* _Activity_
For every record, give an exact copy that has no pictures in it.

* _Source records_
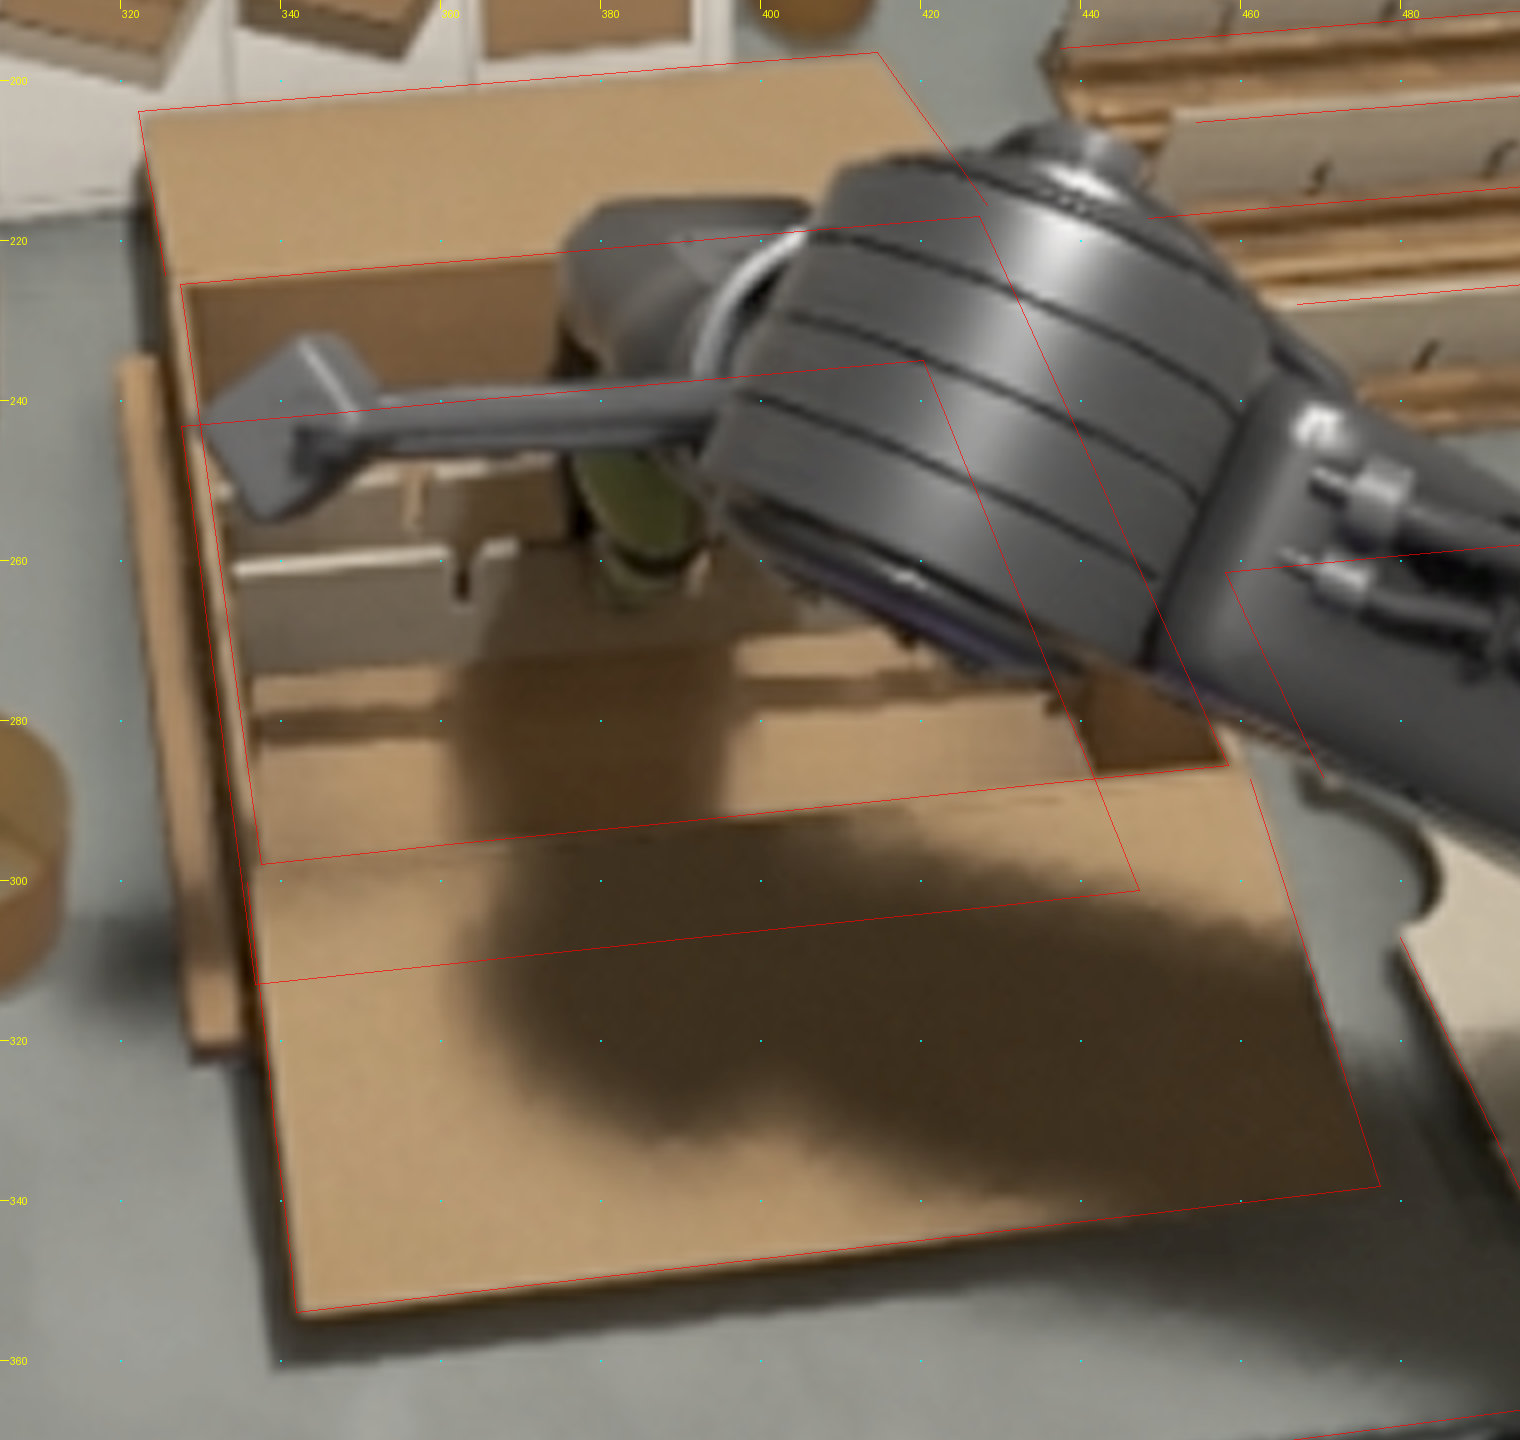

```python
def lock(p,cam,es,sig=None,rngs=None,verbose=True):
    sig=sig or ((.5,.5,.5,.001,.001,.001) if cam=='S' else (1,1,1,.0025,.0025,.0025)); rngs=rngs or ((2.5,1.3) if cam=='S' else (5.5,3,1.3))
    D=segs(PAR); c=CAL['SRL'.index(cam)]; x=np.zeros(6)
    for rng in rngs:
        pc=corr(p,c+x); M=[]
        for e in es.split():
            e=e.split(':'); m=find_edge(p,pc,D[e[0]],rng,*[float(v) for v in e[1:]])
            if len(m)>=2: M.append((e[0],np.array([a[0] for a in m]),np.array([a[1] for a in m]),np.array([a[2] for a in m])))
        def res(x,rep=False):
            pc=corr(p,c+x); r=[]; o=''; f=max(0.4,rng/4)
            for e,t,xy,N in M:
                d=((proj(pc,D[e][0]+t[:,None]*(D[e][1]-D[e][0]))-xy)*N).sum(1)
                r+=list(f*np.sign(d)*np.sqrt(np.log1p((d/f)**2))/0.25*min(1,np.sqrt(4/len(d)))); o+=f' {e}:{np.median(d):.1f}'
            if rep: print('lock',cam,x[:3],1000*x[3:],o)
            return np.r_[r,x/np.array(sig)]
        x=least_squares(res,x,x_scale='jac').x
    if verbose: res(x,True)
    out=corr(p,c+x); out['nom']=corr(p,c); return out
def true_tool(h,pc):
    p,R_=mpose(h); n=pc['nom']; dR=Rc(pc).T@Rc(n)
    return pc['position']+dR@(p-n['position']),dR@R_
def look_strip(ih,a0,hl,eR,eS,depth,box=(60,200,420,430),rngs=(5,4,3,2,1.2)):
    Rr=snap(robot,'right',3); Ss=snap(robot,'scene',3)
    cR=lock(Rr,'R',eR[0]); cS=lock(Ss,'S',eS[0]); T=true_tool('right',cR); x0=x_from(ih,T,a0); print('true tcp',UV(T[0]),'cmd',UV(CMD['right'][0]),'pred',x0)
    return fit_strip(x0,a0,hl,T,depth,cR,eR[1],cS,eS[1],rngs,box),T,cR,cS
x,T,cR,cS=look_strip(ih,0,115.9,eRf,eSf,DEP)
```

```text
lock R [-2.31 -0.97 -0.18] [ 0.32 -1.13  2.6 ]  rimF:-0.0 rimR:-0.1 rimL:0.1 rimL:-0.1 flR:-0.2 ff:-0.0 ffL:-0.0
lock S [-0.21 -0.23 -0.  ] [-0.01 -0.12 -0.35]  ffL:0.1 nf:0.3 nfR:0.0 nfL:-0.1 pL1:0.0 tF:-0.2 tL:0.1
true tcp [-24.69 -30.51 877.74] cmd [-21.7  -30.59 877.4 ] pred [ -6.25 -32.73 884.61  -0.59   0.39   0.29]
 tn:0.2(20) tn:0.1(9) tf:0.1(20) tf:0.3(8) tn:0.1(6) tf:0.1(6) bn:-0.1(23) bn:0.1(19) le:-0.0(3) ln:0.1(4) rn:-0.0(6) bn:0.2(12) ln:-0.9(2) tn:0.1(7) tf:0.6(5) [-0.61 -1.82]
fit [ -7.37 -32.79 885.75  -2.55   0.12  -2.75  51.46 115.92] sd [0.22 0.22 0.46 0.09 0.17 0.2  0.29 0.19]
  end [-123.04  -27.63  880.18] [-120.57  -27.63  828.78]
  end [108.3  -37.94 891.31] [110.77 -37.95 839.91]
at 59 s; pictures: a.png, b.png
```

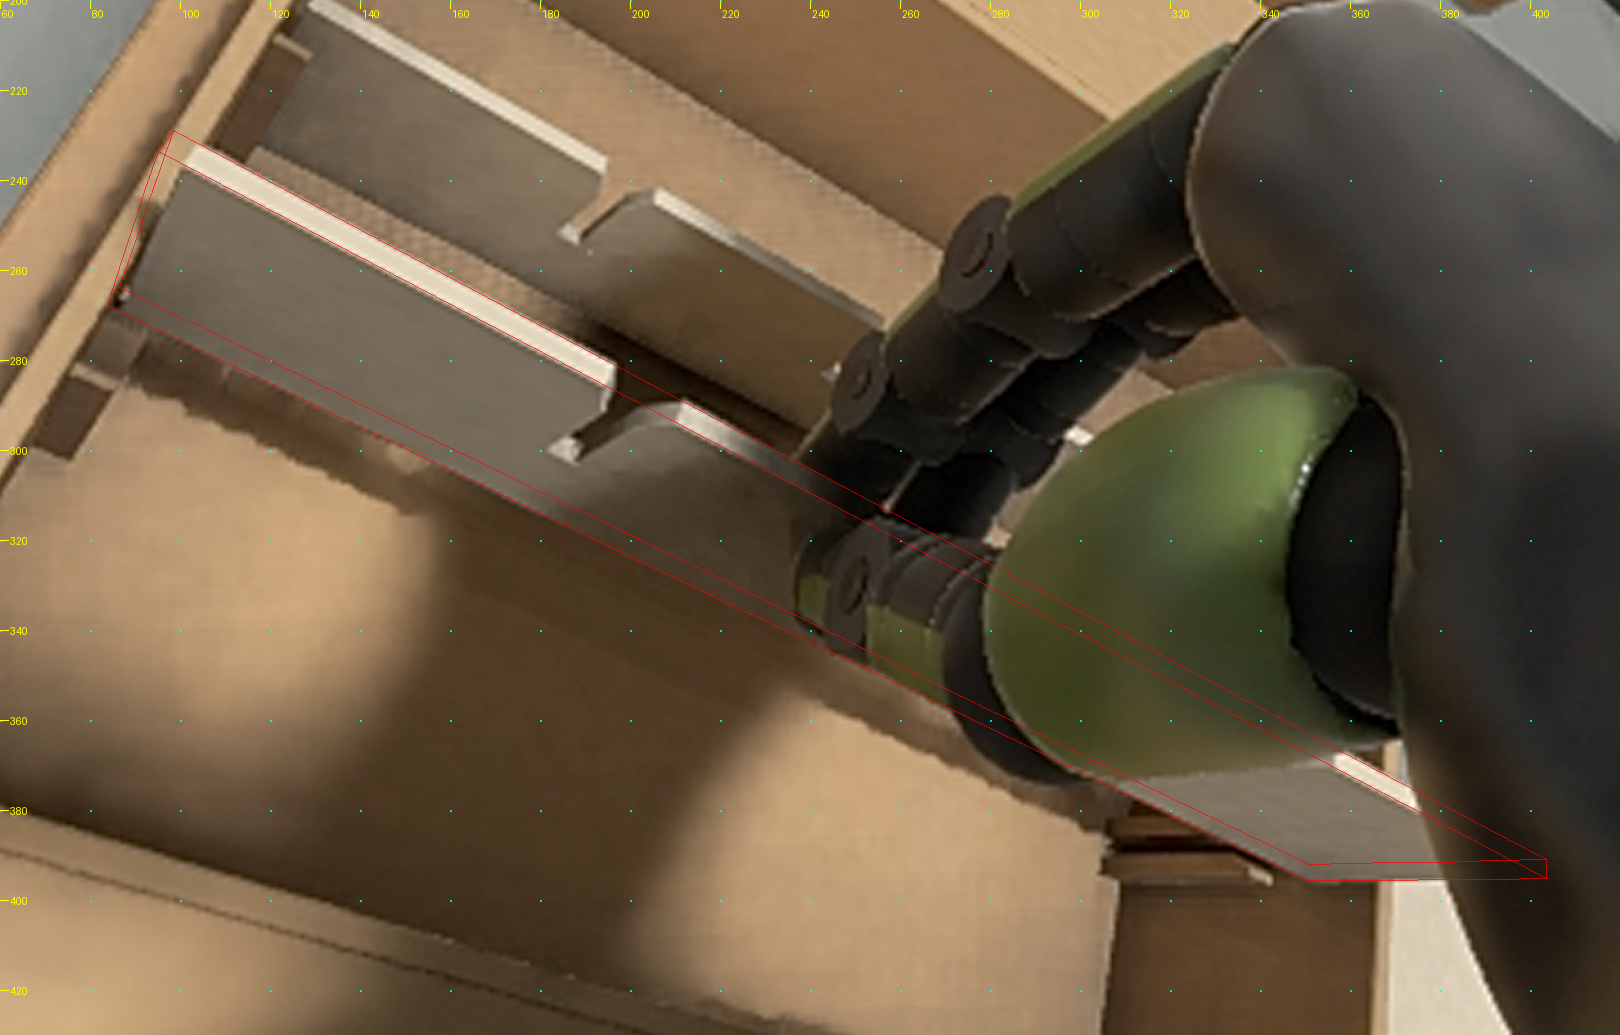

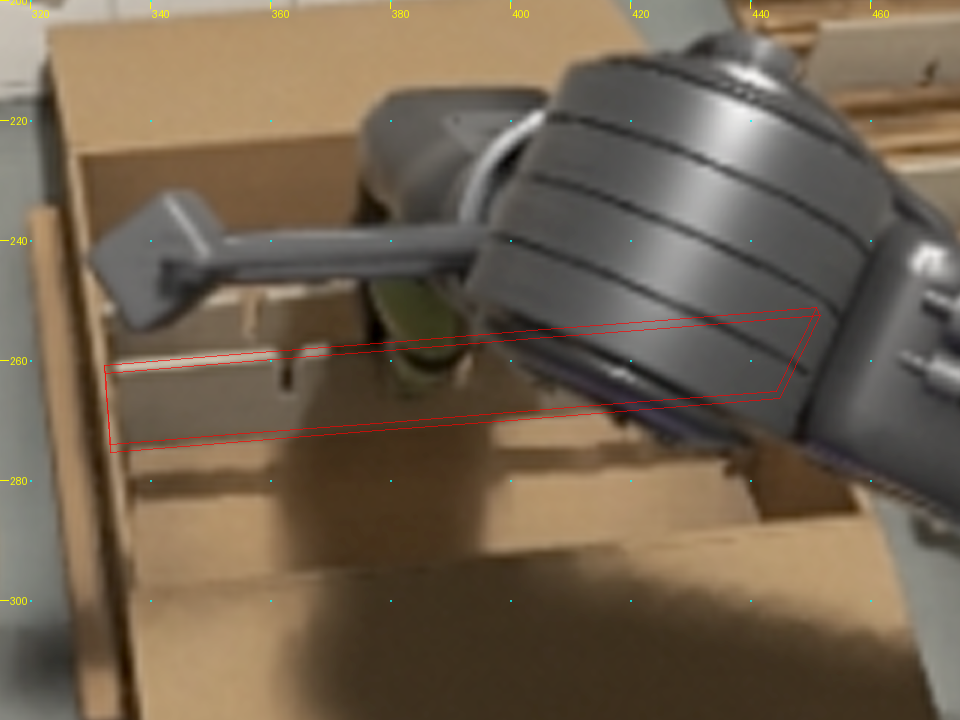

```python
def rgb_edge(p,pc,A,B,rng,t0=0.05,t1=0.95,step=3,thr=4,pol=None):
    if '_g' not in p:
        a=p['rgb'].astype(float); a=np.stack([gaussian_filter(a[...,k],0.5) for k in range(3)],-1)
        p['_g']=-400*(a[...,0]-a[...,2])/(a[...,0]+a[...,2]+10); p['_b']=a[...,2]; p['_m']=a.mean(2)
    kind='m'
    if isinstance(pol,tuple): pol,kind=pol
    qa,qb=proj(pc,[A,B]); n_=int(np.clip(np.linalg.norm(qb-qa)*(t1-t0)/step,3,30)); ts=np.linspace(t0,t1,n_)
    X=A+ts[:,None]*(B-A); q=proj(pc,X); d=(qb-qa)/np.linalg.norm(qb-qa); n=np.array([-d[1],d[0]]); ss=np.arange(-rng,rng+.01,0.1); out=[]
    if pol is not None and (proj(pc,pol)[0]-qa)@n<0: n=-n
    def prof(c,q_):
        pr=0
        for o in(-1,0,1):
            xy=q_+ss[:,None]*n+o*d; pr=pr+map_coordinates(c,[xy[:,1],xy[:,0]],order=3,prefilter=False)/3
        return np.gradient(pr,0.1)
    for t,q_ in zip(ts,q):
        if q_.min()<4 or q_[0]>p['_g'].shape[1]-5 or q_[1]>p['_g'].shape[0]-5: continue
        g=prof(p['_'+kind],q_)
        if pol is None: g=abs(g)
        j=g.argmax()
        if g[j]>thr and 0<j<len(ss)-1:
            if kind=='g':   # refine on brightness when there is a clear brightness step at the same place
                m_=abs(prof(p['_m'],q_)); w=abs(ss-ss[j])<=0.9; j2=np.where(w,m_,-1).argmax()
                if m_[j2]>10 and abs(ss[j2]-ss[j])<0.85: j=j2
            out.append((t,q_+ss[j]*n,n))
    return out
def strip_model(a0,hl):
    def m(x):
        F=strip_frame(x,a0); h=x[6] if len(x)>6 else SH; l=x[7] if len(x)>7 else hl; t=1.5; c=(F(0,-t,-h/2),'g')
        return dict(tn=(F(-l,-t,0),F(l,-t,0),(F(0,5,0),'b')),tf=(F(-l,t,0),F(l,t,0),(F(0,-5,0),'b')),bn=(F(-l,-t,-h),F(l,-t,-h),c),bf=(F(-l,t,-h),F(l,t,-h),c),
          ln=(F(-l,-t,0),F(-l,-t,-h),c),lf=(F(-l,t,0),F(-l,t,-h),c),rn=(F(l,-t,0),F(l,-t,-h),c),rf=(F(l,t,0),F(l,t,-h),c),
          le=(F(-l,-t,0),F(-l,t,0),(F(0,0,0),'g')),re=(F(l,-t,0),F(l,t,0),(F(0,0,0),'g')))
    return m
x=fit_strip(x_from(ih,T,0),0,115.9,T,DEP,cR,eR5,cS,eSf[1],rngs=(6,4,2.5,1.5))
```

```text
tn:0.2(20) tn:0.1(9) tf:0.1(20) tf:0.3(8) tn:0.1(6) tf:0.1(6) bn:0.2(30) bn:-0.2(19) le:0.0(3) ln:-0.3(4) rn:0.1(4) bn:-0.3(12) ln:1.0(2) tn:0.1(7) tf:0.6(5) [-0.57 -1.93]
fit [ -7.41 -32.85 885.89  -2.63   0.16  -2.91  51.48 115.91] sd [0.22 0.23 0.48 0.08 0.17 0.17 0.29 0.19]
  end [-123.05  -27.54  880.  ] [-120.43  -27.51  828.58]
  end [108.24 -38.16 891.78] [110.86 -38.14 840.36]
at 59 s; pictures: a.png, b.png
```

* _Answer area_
```python
def lock(p,cam,es,sig=None,rngs=None,verbose=True):
    sig=sig or ((.5,.5,.5,.001,.001,.001) if cam=='S' else (1,1,1,.0025,.0025,.0025)); rngs=rngs or ((2.5,1.3) if cam=='S' else (5.5,3,1.3))
    D=segs(PAR); c=CAL['SRL'.index(cam)]; x=np.zeros(6)
    for rng in rngs:
        pc=corr(p,c+x); M=[]
        for e in es.split():
            e=e.split(':'); m=find_edge(p,pc,D[e[0]],rng,*[float(v) for v in e[1:]])
            if len(m)>=2: M.append((e[0],np.array([a[0] for a in m]),np.array([a[1] for a in m]),np.array([a[2] for a in m])))
        def res(x,rep=False):
            pc=corr(p,c+x); r=[]; o=''; f=max(0.4,rng/4)
            for e,t,xy,N in M:
                d=((proj(pc,D[e][0]+t[:,None]*(D[e][1]-D[e][0]))-xy)*N).sum(1)
                r+=list(f*np.sign(d)*np.sqrt(np.log1p((d/f)**2))/0.25*min(1,np.sqrt(4/len(d)))); o+=f' {e}:{np.median(d):.1f}'
            if rep: print('lock',cam,x[:3],1000*x[3:],o)
            return np.r_[r,x/np.array(sig)]
        x=least_squares(res,x,x_scale='jac').x
    if verbose: res(x,True)
    out=corr(p,c+x); out['nom']=corr(p,c); return out
def true_tool(h,pc):
    p,R_=mpose(h); n=pc['nom']; dR=Rc(pc).T@Rc(n)
    return pc['position']+dR@(p-n['position']),dR@R_
def look_strip(ih,a0,hl,eR,eS,depth,box=(60,200,420,430),rngs=(5,4,3,2,1.2)):
    Rr=snap(robot,'right',3); Ss=snap(robot,'scene',3)
    cR=lock(Rr,'R',eR[0]); cS=lock(Ss,'S',eS[0]); T=true_tool('right',cR); x0=x_from(ih,T,a0); print('true tcp',UV(T[0]),'cmd',UV(CMD['right'][0]),'pred',x0)
    return fit_strip(x0,a0,hl,T,depth,cR,eR[1],cS,eS[1],rngs,box),T,cR,cS
x,T,cR,cS=look_strip(ih,0,115.9,eRf,eSf,DEP)
```

```text
lock R [-2.31 -0.97 -0.18] [ 0.32 -1.13  2.6 ]  rimF:-0.0 rimR:-0.1 rimL:0.1 rimL:-0.1 flR:-0.2 ff:-0.0 ffL:-0.0
lock S [-0.21 -0.23 -0.  ] [-0.01 -0.12 -0.35]  ffL:0.1 nf:0.3 nfR:0.0 nfL:-0.1 pL1:0.0 tF:-0.2 tL:0.1
true tcp [-24.69 -30.51 877.74] cmd [-21.7  -30.59 877.4 ] pred [ -6.25 -32.73 884.61  -0.59   0.39   0.29]
 tn:0.2(20) tn:0.1(9) tf:0.1(20) tf:0.3(8) tn:0.1(6) tf:0.1(6) bn:-0.1(23) bn:0.1(19) le:-0.0(3) ln:0.1(4) rn:-0.0(6) bn:0.2(12) ln:-0.9(2) tn:0.1(7) tf:0.6(5) [-0.61 -1.82]
fit [ -7.37 -32.79 885.75  -2.55   0.12  -2.75  51.46 115.92] sd [0.22 0.22 0.46 0.09 0.17 0.2  0.29 0.19]
  end [-123.04  -27.63  880.18] [-120.57  -27.63  828.78]
  end [108.3  -37.94 891.31] [110.77 -37.95 839.91]
at 59 s; pictures: a.png, b.png
```



```python
def rgb_edge(p,pc,A,B,rng,t0=0.05,t1=0.95,step=3,thr=4,pol=None):
    if '_g' not in p:
        a=p['rgb'].astype(float); a=np.stack([gaussian_filter(a[...,k],0.5) for k in range(3)],-1)
        p['_g']=-400*(a[...,0]-a[...,2])/(a[...,0]+a[...,2]+10); p['_b']=a[...,2]; p['_m']=a.mean(2)
    kind='m'
    if isinstance(pol,tuple): pol,kind=pol
    qa,qb=proj(pc,[A,B]); n_=int(np.clip(np.linalg.norm(qb-qa)*(t1-t0)/step,3,30)); ts=np.linspace(t0,t1,n_)
    X=A+ts[:,None]*(B-A); q=proj(pc,X); d=(qb-qa)/np.linalg.norm(qb-qa); n=np.array([-d[1],d[0]]); ss=np.arange(-rng,rng+.01,0.1); out=[]
    if pol is not None and (proj(pc,pol)[0]-qa)@n<0: n=-n
    def prof(c,q_):
        pr=0
        for o in(-1,0,1):
            xy=q_+ss[:,None]*n+o*d; pr=pr+map_coordinates(c,[xy[:,1],xy[:,0]],order=3,prefilter=False)/3
        return np.gradient(pr,0.1)
    for t,q_ in zip(ts,q):
        if q_.min()<4 or q_[0]>p['_g'].shape[1]-5 or q_[1]>p['_g'].shape[0]-5: continue
        g=prof(p['_'+kind],q_)
        if pol is None: g=abs(g)
        j=g.argmax()
        if g[j]>thr and 0<j<len(ss)-1:
            if kind=='g':   # refine on brightness when there is a clear brightness step at the same place
                m_=abs(prof(p['_m'],q_)); w=abs(ss-ss[j])<=0.9; j2=np.where(w,m_,-1).argmax()
                if m_[j2]>10 and abs(ss[j2]-ss[j])<0.85: j=j2
            out.append((t,q_+ss[j]*n,n))
    return out
def strip_model(a0,hl):
    def m(x):
        F=strip_frame(x,a0); h=x[6] if len(x)>6 else SH; l=x[7] if len(x)>7 else hl; t=1.5; c=(F(0,-t,-h/2),'g')
        return dict(tn=(F(-l,-t,0),F(l,-t,0),(F(0,5,0),'b')),tf=(F(-l,t,0),F(l,t,0),(F(0,-5,0),'b')),bn=(F(-l,-t,-h),F(l,-t,-h),c),bf=(F(-l,t,-h),F(l,t,-h),c),
          ln=(F(-l,-t,0),F(-l,-t,-h),c),lf=(F(-l,t,0),F(-l,t,-h),c),rn=(F(l,-t,0),F(l,-t,-h),c),rf=(F(l,t,0),F(l,t,-h),c),
          le=(F(-l,-t,0),F(-l,t,0),(F(0,0,0),'g')),re=(F(l,-t,0),F(l,t,0),(F(0,0,0),'g')))
    return m
x=fit_strip(x_from(ih,T,0),0,115.9,T,DEP,cR,eR5,cS,eSf[1],rngs=(6,4,2.5,1.5))
```

```text
tn:0.2(20) tn:0.1(9) tf:0.1(20) tf:0.3(8) tn:0.1(6) tf:0.1(6) bn:0.2(30) bn:-0.2(19) le:0.0(3) ln:-0.3(4) rn:0.1(4) bn:-0.3(12) ln:1.0(2) tn:0.1(7) tf:0.6(5) [-0.57 -1.93]
fit [ -7.41 -32.85 885.89  -2.63   0.16  -2.91  51.48 115.91] sd [0.22 0.23 0.48 0.08 0.17 0.17 0.29 0.19]
  end [-123.05  -27.54  880.  ] [-120.43  -27.51  828.58]
  end [108.24 -38.16 891.78] [110.86 -38.14 840.36]
at 59 s; pictures: a.png, b.png
```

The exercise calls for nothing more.